Entre les buissons fruitiers, on retrouve des cultures de couverture, dont le fétuque. Après plusieurs années infructueuses, Arden se félicite d’avoir enfin réussi, en 2024, à faire prendre la culture de trèfles, intéressante pour son apport en nitrogène et son attraction des insectes pollinisateurs. Elle aimerait la propager sur une bien plus grande surface, mais le manque d’eau est un véritable enjeu qui freine cette progression.
Un avenir irrigué
Parce qu’au-delà des réussites de DNA Gardens, n’en demeure pas moins que produire des fruits dans les Prairies demeure tout un exploit. « Les gens qui viennent à la ferme sont étonnés que nous puissions cultiver de si beaux fruits ici », ajoute Arden.
La faible pluviométrie est l’un des plus grands défis auxquels la ferme a fait face tout au long de son existence. Annuellement, elle reçoit environ 22 à 25 cm d’eau. En 2024, les producteurs ont donc ajouté un bassin d’irrigation. « Pendant 50 ans, nous avons combattu la sécheresse et l’eau de mauvaise qualité, explique Arden. Nous espérons que le bassin d’irrigation améliorera la situation pour notre culture. » L’espoir est qu’à la fonte des neiges et par temps de pluie, l’eau s’accumule dans la fosse et facilite la culture des fruits.
Bref, si les taux d’alcool oscillent entre 11 et 17 % dans les bouteilles, c’est plutôt la note de 100 % qu’on donne à DNA Gardens : Delidais Estate Winery and Fruit Orchard pour son innovation et sa persévérance à travers les ans. Et si vous passez par l’Alberta et que vous apercevez le Back Breaker, le Farm Boy ou encore le Sassy Black sur une tablette, trinquez en l’honneur des petits fruits!
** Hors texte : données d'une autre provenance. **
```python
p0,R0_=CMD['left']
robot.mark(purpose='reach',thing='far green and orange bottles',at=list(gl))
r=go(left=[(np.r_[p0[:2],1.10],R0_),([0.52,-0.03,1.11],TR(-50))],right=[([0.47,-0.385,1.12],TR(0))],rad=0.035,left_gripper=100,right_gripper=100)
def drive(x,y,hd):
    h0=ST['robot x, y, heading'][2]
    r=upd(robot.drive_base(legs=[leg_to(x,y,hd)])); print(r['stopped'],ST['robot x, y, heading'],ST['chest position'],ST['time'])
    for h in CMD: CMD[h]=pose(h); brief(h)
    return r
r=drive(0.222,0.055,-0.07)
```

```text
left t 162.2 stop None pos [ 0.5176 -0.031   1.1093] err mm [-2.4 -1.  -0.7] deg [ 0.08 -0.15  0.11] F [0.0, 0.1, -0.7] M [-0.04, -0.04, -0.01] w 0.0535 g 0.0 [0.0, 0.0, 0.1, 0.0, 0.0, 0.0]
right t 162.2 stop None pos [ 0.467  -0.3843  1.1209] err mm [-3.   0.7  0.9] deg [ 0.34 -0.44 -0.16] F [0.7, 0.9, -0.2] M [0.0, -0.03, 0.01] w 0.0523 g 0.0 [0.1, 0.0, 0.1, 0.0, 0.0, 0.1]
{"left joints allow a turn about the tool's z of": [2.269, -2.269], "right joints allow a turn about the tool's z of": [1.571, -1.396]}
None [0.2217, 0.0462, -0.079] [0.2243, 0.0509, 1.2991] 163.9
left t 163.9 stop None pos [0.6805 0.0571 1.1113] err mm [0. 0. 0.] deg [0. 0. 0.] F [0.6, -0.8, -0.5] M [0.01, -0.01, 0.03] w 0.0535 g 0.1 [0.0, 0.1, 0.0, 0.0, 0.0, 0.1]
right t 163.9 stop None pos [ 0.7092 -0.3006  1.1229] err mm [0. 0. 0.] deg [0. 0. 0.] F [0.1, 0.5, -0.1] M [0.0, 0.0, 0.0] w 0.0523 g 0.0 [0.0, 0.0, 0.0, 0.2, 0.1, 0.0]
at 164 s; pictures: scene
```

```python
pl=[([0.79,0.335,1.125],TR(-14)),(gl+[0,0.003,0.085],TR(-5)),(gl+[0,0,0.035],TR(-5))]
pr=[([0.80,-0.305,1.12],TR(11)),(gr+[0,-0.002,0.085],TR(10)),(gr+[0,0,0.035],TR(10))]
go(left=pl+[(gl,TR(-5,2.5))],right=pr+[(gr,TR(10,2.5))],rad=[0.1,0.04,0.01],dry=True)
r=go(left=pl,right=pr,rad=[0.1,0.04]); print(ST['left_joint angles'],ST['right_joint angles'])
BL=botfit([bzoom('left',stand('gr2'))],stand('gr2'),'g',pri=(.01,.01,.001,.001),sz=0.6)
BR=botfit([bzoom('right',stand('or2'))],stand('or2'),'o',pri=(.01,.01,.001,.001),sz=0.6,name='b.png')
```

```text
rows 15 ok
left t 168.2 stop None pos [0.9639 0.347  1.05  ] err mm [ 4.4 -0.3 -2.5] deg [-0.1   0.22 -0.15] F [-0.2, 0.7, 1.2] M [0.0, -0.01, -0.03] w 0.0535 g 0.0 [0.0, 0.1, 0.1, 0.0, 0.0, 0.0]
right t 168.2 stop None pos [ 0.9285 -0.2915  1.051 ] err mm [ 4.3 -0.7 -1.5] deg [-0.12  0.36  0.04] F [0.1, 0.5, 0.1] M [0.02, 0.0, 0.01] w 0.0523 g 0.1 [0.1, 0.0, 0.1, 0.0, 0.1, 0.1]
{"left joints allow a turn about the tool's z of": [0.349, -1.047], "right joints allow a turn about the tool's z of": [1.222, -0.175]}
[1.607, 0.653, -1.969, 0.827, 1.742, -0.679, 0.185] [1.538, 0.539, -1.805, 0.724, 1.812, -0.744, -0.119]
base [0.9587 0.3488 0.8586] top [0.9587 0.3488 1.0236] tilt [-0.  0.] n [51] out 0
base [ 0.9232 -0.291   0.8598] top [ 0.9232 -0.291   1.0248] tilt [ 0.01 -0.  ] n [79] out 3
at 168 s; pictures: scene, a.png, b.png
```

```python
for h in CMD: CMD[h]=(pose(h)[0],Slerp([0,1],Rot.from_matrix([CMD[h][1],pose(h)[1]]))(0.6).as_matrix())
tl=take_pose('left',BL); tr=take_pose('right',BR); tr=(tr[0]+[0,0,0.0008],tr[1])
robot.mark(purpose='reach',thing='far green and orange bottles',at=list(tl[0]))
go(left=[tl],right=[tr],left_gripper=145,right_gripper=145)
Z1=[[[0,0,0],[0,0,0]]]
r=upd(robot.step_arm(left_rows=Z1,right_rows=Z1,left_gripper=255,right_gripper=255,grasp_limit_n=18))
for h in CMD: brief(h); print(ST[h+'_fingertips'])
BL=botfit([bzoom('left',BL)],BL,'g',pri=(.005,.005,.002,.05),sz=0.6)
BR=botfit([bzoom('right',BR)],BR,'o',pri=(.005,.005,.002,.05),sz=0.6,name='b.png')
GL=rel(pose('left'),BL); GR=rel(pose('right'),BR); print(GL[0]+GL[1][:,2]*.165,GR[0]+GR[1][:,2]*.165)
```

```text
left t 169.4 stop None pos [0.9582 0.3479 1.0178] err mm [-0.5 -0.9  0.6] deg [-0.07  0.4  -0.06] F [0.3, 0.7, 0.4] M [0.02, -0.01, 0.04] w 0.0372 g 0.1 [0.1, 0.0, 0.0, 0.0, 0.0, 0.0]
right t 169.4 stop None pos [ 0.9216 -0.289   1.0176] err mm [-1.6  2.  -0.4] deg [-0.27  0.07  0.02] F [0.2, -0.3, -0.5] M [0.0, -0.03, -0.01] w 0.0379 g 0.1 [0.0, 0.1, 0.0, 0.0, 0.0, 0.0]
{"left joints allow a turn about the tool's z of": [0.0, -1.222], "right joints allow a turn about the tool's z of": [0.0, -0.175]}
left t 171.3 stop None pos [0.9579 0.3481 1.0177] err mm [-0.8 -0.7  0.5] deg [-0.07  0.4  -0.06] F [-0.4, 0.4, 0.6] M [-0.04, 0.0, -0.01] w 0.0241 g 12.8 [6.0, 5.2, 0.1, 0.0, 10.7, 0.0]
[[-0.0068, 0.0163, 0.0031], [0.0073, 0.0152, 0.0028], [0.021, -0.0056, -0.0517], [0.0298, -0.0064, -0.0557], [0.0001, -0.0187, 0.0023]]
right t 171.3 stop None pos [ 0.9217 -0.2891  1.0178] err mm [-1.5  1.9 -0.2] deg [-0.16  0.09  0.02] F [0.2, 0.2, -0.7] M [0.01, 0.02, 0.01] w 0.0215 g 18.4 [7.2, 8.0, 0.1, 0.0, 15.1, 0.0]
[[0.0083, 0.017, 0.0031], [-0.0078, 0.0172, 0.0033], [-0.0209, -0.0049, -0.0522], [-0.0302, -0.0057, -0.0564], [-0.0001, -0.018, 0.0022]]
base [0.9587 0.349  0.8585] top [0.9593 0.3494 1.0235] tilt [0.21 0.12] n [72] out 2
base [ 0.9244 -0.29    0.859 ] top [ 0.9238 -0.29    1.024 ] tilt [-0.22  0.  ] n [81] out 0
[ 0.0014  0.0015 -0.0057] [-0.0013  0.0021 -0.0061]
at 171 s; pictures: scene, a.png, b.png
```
Les autres cultures fruitières
Rhubarbe
La rhubarbe est une grande favorite d’Arden, la plante étant d’une robustesse redoutable qui ne craint pas le gel. Elle est récoltée en juin et à la fin de l’automne. Si la récolte printanière peut servir aux tartes, celle de l’automne est réservée aux produits alcoolisés.
Camerises
Les camerises trouvent aussi leur place chez DNA Gardens. Il faudra encore cinq ans avant la première récolte, car les premiers plants à avoir été semés ont subi un coup de froid hivernal fatal malgré leur grande rusticité.
Cerises
Les cerises des variétés romantiques – la Romeo, la Juliet, la Cupid, la Valentine, la Crimson, la Passion et la Carmine Jewel – de l’Université de Saskatoon sont des buissons plantés en rangées plutôt que des arbres, ce qui permet d’utiliser une récolteuse de fruits over-the-row. D’après Arden, elles sont bien meilleures que les cerises du Michigan. « La qualité des fruits est supérieure, avec une chair très foncée et des valeurs nutritives plus élevées », affirme-t-elle.
Cultiver l’amélanche
Les amélanchiers commencent à produire des fruits après trois années. Ils sont plantés à un an lorsqu’ils sont encore en dormance. La récolte doit être rapide, soit en 12 jours. Pour accélérer la cueillette, les producteurs utilisent une récolteuse de petits fruits et proposent de l’autocueillette. Côté rendement, on peut s’attendre à 3363 à 4483 kg par hectare (3000 à 4000 lb par acre).